幕末純想恋歌


「しつこいぃ!?俺は葵を心配して」

「だって本当に何もないですもん!!」


言えるわけないよ…

坂本龍馬と桂小五郎にあったなんて…


「…はぁ、平助も葵もそこらでやめとけ」


いい加減土方が止めようとしたときだった。

バァンッ!!


「土方君!!大変なことにないました!!」


いつも落ち着いている山南が慌てたようすで駆け込んできた。


「大坂から急ぎの文です。大坂へ向かった面々が大坂にて力士と乱闘。
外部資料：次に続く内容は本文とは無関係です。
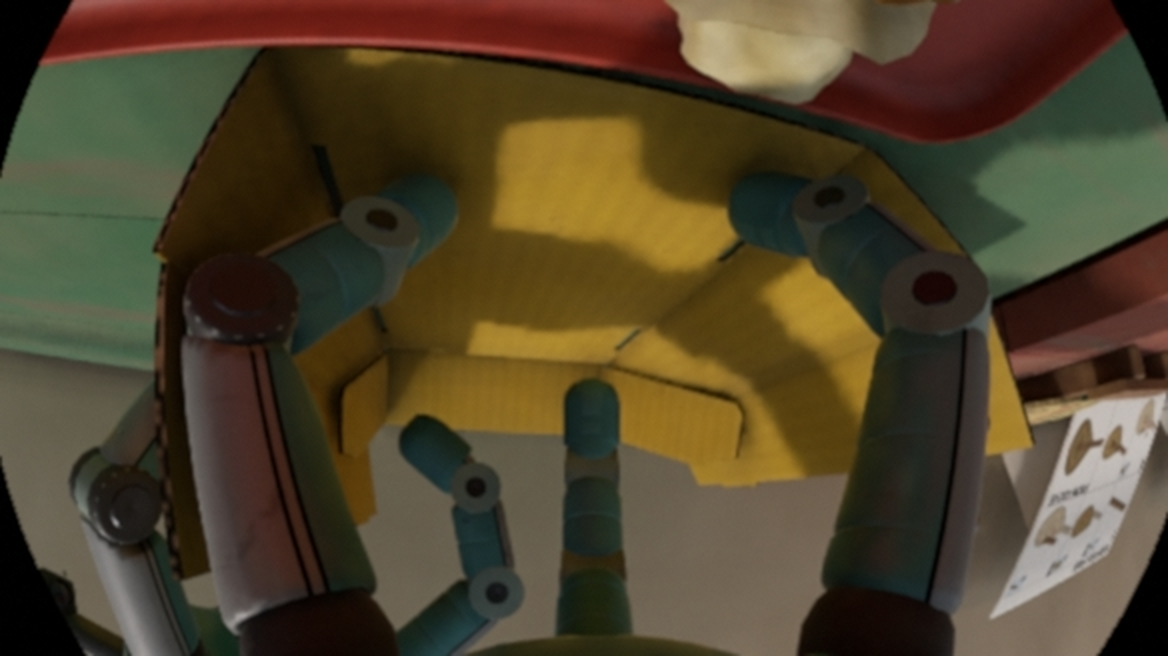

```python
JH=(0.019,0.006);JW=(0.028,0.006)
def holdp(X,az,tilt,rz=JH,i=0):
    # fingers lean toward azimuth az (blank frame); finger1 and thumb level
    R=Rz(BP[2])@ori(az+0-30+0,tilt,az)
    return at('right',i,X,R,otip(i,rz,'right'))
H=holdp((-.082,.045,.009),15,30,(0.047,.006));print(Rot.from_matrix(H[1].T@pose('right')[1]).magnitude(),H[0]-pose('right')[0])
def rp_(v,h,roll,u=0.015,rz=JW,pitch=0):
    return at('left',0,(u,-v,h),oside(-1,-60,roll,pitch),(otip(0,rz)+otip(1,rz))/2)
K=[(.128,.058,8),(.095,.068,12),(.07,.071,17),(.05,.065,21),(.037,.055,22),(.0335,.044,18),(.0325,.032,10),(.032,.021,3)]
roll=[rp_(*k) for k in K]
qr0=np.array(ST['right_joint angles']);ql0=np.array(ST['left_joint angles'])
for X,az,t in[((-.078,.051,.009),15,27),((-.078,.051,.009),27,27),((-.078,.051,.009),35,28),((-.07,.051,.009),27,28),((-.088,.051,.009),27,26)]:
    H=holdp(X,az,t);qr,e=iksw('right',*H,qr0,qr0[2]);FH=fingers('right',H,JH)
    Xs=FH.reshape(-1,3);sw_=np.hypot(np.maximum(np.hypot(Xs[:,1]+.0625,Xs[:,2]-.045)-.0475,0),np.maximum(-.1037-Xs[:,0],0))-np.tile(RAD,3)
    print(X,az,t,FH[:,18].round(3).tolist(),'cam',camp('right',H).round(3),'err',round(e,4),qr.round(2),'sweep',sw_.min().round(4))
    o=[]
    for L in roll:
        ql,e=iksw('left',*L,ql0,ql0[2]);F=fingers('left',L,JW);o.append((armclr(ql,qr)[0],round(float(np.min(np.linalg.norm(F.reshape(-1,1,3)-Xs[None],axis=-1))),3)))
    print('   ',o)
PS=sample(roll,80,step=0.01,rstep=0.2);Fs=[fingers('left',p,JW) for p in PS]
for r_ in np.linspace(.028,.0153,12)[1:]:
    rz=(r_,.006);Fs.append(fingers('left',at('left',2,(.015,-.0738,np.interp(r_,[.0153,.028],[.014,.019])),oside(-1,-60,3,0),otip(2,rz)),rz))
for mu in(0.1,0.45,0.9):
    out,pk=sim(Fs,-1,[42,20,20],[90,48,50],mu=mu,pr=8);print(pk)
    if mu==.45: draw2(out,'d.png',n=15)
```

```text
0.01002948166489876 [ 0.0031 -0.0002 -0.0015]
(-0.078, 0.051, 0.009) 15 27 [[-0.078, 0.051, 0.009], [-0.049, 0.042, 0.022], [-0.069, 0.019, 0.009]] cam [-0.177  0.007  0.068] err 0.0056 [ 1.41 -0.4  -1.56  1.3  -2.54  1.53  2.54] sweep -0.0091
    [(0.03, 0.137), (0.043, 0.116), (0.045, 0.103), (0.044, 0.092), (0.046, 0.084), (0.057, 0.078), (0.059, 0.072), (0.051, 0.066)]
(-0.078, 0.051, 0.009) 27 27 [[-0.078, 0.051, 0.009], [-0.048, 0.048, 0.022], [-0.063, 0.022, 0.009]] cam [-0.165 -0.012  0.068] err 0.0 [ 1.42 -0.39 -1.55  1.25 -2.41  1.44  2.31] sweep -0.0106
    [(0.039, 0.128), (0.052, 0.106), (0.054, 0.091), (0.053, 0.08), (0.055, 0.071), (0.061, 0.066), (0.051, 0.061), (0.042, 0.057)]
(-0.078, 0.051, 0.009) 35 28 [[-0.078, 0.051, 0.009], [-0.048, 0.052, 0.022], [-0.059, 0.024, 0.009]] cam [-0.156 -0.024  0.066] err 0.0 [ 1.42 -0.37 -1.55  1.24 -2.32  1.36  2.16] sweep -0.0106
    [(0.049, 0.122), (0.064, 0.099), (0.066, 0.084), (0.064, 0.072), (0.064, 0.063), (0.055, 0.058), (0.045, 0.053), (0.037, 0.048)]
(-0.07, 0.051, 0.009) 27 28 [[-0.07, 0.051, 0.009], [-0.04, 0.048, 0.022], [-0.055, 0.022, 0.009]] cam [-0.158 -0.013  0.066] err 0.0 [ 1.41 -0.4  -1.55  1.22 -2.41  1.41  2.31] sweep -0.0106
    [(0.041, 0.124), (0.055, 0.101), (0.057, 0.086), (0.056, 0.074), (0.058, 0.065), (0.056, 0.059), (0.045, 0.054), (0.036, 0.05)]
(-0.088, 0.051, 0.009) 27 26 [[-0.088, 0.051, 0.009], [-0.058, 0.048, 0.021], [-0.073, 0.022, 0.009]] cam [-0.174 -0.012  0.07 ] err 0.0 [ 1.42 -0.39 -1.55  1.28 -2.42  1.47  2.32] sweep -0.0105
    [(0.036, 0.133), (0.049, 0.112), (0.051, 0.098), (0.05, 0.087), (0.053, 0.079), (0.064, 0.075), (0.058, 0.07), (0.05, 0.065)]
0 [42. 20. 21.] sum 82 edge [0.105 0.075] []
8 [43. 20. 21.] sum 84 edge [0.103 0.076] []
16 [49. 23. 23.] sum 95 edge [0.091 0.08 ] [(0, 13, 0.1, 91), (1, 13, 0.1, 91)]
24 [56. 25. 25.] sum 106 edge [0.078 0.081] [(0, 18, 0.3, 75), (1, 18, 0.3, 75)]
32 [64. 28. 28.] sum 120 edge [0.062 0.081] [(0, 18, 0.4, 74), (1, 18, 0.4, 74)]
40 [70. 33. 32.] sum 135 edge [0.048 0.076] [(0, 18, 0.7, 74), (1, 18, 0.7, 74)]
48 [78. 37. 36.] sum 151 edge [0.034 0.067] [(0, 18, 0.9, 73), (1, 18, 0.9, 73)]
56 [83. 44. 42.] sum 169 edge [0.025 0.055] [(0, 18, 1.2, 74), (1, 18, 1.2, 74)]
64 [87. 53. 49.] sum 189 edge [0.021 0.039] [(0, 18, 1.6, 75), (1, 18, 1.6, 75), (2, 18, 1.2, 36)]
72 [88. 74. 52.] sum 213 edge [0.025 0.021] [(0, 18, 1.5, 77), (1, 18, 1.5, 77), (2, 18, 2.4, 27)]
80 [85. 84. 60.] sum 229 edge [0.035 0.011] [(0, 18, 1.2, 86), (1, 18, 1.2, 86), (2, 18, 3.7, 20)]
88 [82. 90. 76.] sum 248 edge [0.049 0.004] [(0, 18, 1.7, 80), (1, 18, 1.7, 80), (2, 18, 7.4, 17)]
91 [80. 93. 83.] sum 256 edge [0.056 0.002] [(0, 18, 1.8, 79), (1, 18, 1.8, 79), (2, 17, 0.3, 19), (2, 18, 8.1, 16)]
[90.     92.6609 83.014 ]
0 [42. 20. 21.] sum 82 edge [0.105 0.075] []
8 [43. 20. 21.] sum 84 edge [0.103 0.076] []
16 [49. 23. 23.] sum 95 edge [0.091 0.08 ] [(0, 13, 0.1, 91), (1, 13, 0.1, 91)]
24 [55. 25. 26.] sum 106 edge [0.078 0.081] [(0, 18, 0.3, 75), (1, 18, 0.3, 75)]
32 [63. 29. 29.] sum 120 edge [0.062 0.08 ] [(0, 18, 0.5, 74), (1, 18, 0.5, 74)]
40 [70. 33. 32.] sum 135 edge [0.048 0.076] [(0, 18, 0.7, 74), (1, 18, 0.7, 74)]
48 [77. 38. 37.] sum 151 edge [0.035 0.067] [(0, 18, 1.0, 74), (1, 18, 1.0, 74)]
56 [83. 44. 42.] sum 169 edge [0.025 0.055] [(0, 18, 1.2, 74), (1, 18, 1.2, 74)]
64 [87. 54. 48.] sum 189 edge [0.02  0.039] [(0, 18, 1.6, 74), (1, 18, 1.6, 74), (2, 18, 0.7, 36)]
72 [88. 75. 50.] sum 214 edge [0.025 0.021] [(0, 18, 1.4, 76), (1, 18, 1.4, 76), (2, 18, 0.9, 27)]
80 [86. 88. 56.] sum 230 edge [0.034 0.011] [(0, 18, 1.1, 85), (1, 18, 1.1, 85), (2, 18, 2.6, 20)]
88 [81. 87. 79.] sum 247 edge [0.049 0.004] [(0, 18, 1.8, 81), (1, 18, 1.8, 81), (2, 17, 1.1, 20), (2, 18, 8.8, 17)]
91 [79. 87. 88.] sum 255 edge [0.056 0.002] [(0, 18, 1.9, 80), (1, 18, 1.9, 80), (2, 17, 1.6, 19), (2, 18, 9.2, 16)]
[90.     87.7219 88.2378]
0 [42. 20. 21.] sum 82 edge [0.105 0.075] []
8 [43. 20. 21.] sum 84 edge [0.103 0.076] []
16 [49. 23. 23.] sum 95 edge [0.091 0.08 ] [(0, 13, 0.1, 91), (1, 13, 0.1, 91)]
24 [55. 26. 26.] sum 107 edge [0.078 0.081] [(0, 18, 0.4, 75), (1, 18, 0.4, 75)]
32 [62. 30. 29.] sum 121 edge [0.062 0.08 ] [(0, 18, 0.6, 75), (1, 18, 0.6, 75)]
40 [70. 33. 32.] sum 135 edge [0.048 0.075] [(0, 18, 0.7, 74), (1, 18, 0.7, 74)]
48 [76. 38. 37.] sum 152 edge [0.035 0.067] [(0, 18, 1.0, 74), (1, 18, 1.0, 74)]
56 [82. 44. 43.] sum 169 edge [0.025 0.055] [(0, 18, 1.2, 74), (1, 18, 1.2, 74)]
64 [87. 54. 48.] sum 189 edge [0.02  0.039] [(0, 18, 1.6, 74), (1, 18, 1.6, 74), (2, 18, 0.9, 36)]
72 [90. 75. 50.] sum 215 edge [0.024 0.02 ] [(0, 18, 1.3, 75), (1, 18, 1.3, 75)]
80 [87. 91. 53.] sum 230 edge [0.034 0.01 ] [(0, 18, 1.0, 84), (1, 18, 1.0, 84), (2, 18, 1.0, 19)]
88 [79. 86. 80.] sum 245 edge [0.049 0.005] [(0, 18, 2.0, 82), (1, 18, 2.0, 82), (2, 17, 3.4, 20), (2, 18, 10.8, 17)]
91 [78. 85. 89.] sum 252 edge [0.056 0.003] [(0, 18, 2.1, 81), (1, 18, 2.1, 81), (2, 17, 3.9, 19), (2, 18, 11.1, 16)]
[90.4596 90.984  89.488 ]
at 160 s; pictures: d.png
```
こちらには目立つ被害はないですが、力士方には死人まででたようです」


「…チッ、なにしてんだよ。原因は…、勿論芹沢さんか…。くそっ」


土方が唇を噛み締めている。


「どうしますか、土方君。」


「どうもこうも、今は近藤さんに任せるしかねぇだろ。なんたって大坂だ。」


「ええ、私もそれしかないと。」


土方の言葉に山南が同意する。



土方、山南をはじめこの場にいる全員が険しい顔をしている。



「…くそ、芹沢め…」



誰かがボソリと漏らしたこと言葉は、声の大きさに反して響いた。


葵を除く皆の心を表しているようだった。



───このあたりから芹沢さんの運命は決まっていたのかもしれない。

近づいてくる何かの足音を聞きながらわたしはそう思った。



時代は静かに、それでも確実に、ゆっくりと動き出している。